If it fails then we need a clear and precise explanation of what goes wrong. Quote line numbers where necessary.

In future, please put your question together with a little more care before posting.
Aug 11 '08 #2

Expert 5K+
P: 8,637
The Return Value of your Function is set to Integer meaning you will 'never', 'ever' retrieve a Double from this Function. The Function Return Value, assuming it would be a Double, would be coerced to an Integer. A simple case will illustrate my point:
  1. Function Definition with Integer Return Value:
    Expand|Select|Wrap|Line Numbers
    1. Public Function fTest(intOne As Integer, intTwo As Integer) As Integer
    2.   fTest = (intOne / intTwo)
    3. End Function
    Debug.Print fTest(1, 3) yields 0
  2. Function Definition with Double Return Value:
    Expand|Select|Wrap|Line Numbers
    1. Public Function fTest(intOne As Integer, intTwo As Integer) As Double
    2.   fTest = (intOne / intTwo)
    3. End Function
    Debug.Print fTest(1, 3) yields 0.333333333333333
  3. Try:
    Expand|Select|Wrap|Line Numbers
    1. Public Function RootTransaction(FormulaItemNumber As Double, _
    2.                                 FocusNumber As Double) As Double
    3. ...
  4. Any questions feel free to ask.
Aug 12 '08 #3

Expert Mod 2.5K+
P: 2,545
Hi. To add to NeoPa and Adezii's comments, the choice of name for your function does not help with self-documenting it (what does 'roottransaction' mean to anyone reading it)? And there are no comments in your code to explain what it is trying to do.

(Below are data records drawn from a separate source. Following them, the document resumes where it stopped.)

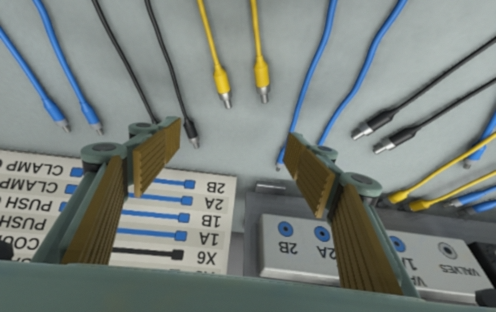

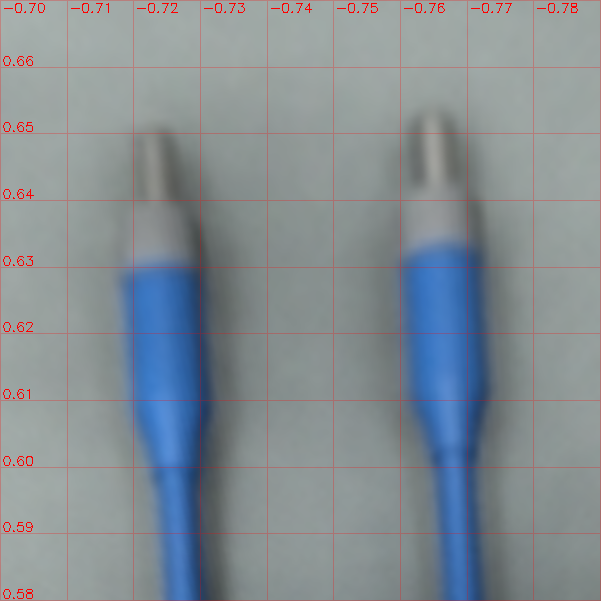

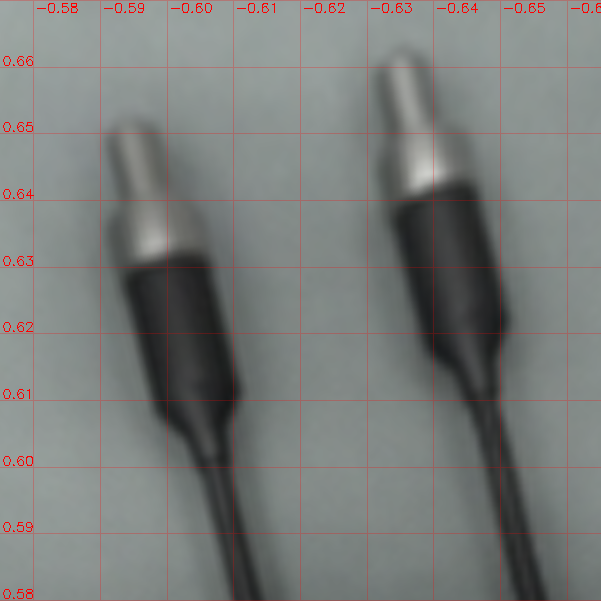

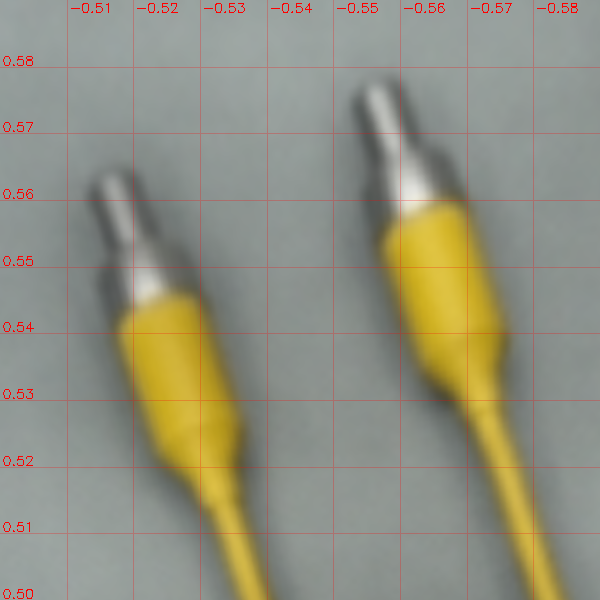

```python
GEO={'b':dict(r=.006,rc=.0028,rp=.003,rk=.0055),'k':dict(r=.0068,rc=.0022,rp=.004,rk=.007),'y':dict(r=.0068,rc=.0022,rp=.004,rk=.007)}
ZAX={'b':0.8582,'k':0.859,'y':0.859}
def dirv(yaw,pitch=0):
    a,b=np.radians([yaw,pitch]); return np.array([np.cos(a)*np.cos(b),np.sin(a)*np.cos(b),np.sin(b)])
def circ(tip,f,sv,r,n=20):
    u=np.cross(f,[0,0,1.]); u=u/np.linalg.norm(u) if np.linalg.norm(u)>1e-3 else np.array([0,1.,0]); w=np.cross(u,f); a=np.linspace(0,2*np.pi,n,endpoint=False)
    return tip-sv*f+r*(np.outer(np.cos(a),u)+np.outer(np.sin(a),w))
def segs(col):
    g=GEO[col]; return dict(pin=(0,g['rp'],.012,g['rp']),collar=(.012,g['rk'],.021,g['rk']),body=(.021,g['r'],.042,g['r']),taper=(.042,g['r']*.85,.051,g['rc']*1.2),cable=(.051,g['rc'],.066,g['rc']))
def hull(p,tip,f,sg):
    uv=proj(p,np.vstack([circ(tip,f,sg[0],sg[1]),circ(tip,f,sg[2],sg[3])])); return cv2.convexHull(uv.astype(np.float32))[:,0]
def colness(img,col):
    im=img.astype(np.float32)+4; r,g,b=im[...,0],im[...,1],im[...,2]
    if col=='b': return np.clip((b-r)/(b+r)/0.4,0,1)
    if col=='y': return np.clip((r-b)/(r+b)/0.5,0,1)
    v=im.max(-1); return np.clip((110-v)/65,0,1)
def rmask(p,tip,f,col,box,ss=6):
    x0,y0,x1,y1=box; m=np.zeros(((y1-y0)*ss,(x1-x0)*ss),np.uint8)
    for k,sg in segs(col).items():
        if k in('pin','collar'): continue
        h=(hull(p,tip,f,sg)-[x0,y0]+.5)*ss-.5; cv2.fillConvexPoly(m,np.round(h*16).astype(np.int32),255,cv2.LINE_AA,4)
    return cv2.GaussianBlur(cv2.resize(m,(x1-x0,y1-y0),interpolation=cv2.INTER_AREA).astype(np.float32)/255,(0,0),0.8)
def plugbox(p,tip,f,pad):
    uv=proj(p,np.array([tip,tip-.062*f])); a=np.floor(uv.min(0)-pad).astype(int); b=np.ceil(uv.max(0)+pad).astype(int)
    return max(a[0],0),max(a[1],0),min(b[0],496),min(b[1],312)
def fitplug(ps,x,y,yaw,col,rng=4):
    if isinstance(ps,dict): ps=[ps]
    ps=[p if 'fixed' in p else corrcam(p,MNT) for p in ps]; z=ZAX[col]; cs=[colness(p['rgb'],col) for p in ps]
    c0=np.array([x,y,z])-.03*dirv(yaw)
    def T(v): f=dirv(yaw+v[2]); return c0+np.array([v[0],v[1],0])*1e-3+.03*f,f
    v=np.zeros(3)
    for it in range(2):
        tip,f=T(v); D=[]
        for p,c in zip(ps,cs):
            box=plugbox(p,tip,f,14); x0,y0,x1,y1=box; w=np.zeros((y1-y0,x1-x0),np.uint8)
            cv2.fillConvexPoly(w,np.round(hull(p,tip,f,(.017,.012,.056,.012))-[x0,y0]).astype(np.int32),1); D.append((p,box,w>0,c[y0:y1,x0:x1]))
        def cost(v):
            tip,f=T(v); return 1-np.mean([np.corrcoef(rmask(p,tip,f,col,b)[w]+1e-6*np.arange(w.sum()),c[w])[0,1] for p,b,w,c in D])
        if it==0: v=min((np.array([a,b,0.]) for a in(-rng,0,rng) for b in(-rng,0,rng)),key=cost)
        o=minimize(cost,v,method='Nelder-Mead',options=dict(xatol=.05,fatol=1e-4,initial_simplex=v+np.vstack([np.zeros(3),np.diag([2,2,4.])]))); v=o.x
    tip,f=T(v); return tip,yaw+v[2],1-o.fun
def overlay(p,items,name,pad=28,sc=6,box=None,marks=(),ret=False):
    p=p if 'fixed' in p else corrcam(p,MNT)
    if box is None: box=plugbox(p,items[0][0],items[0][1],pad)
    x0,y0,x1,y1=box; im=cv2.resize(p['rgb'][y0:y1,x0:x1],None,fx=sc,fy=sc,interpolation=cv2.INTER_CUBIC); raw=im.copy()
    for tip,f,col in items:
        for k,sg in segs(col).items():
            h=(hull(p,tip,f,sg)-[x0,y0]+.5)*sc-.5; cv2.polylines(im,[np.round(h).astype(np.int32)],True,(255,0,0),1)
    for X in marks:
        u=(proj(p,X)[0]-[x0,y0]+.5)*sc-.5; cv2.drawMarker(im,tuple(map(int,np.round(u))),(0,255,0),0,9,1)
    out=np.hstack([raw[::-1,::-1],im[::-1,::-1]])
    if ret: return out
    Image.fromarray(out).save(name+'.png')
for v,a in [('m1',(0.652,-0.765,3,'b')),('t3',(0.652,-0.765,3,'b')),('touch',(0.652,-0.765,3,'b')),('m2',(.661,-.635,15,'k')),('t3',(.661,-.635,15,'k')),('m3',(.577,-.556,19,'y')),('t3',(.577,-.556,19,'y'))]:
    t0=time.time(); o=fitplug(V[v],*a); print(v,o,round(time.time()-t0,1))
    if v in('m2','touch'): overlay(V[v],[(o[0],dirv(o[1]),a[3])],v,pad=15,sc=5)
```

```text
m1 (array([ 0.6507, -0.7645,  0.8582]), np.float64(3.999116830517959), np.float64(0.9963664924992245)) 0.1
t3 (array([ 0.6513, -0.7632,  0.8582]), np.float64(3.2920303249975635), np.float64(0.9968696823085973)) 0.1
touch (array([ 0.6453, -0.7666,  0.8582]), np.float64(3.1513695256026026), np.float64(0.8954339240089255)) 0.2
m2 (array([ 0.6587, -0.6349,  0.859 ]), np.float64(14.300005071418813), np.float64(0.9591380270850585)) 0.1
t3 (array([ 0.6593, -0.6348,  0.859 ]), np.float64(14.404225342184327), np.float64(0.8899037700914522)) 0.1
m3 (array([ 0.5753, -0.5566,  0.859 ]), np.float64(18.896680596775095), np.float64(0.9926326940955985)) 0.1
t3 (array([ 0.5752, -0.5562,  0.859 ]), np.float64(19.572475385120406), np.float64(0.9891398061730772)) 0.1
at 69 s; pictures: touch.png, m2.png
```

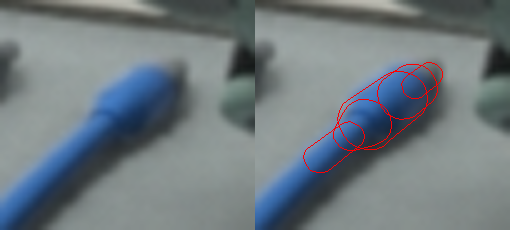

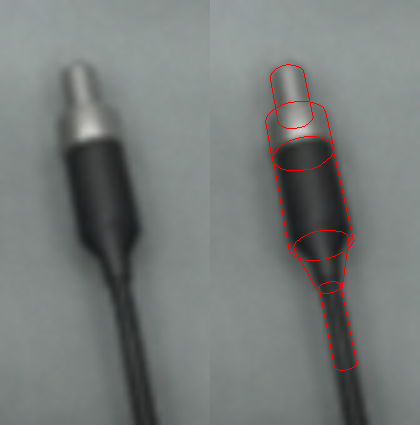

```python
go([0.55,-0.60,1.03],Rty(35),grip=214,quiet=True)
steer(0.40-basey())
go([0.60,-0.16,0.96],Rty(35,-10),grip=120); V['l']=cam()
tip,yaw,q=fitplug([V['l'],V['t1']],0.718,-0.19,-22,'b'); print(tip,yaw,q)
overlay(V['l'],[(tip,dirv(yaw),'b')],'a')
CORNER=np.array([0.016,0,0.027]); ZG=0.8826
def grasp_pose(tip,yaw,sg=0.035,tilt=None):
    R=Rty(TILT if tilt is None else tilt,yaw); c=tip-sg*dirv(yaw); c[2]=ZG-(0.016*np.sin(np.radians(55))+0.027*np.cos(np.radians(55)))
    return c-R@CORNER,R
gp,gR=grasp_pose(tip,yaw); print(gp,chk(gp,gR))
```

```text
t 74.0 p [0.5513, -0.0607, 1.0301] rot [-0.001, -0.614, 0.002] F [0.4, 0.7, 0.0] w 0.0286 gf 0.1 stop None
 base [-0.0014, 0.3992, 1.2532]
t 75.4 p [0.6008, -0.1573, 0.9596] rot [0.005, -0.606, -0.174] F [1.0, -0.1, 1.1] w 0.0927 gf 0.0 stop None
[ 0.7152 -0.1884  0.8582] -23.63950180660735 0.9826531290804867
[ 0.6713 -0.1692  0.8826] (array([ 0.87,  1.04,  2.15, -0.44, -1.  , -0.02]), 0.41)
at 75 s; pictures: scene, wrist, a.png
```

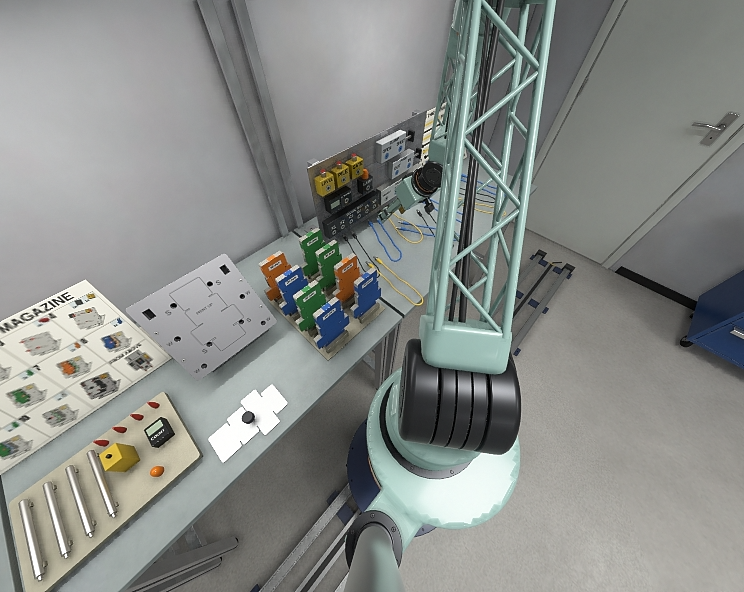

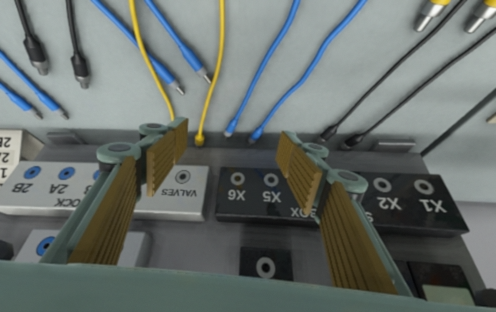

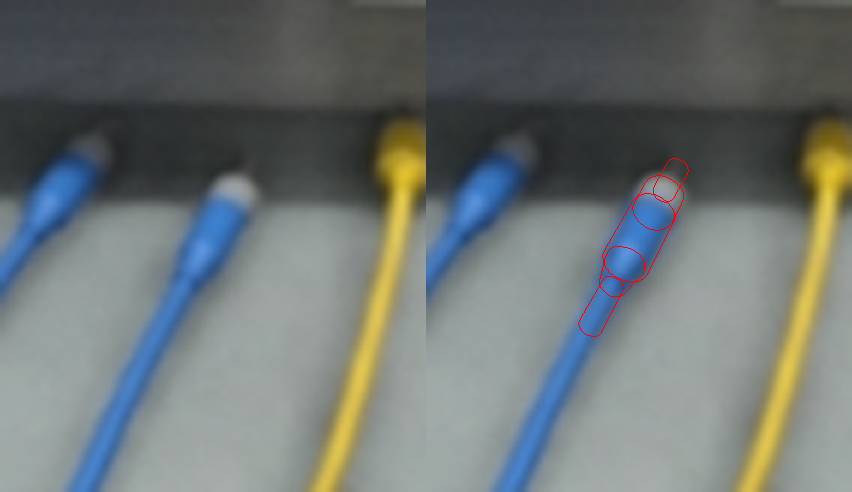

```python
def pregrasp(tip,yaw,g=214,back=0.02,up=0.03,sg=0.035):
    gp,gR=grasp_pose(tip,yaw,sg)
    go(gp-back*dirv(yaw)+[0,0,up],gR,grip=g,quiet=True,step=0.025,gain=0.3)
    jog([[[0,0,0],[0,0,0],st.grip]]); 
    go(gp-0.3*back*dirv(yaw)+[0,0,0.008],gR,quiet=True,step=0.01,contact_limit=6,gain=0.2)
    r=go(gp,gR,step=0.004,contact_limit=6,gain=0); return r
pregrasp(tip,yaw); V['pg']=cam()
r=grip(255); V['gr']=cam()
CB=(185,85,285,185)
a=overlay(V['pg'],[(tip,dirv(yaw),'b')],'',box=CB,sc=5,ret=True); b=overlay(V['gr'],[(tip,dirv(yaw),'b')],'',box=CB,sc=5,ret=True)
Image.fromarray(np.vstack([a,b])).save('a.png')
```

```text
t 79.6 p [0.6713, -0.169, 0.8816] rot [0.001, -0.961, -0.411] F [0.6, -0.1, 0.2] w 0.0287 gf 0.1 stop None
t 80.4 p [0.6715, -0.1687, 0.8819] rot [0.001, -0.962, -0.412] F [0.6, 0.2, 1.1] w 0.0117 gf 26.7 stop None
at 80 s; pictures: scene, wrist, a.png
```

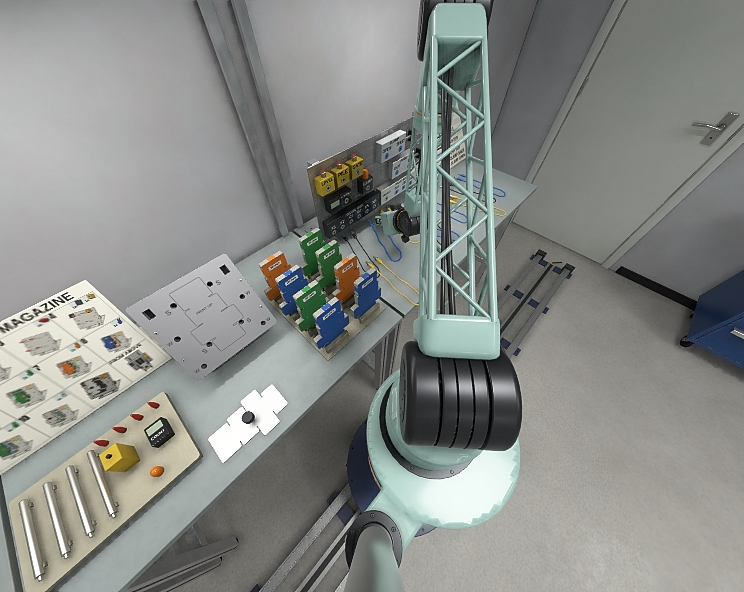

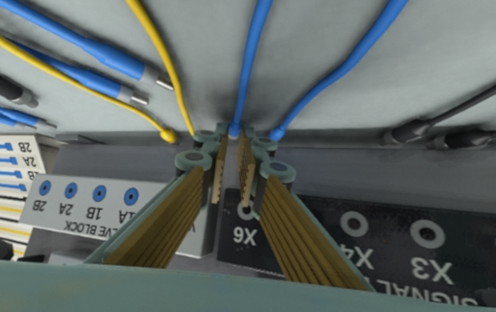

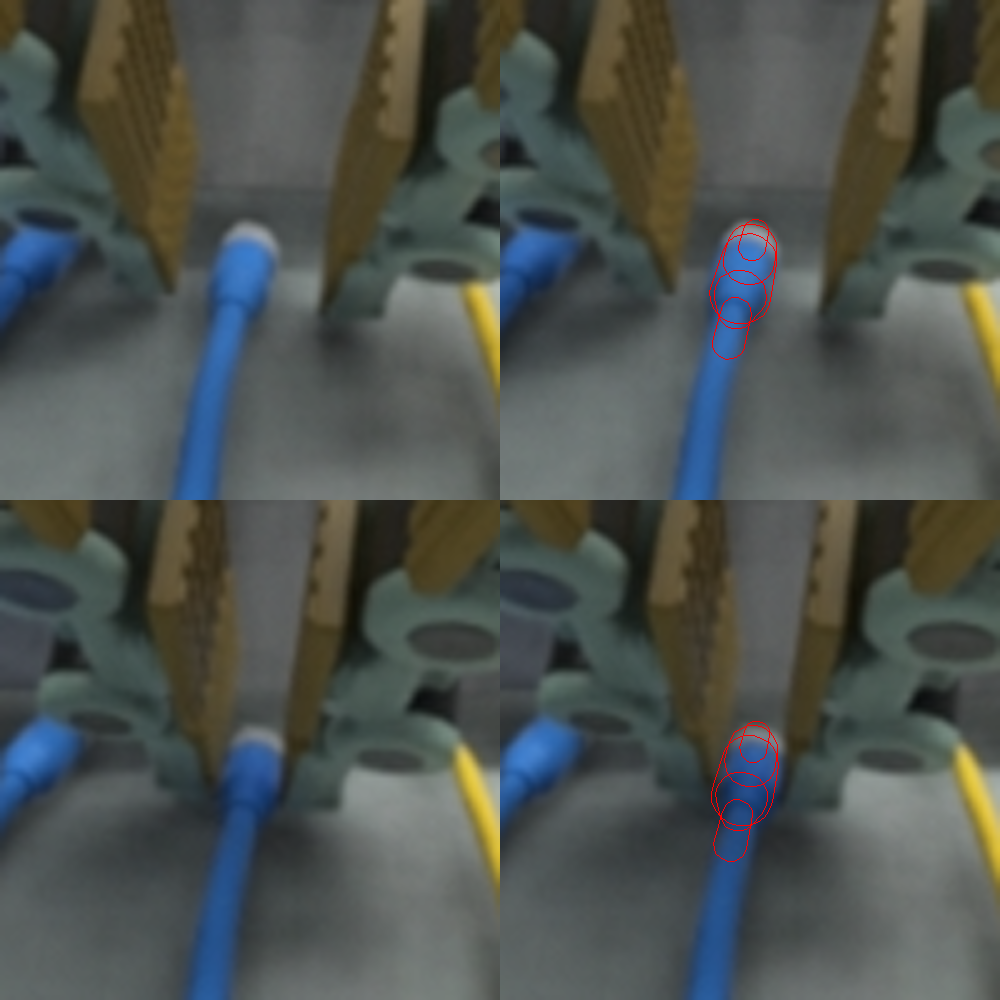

In line with NeoPa's comments I did try to read your code but could not work out what it was doing.

On the use of numbers Adezii has pointed out that you are returning an integer value from your function, so it can never return a double. I would also point out two things: (1) using variants for numeric variables is a mistake, unless you really want and need Access to determine what the precision of a value should be (guessing on your behalf every time), and (2) you are using comparisons for equality on values which are (or are supposed to be) floating point (i.e. single or double variables). Floating point values are always subject to small representational errors (of the order of 10^-11 to 10^-14) which will cause comparisons for equality to fail, even when the values are the same to 10 decimal places. In these circumstances you need to define a 'near-equality' threshold to which you compare the absolute value of the difference if you wish to get floating point comparisons to work reliably. The threshold chosen depends on your application's requirements and the precision of the data (as well as the variables representing that data).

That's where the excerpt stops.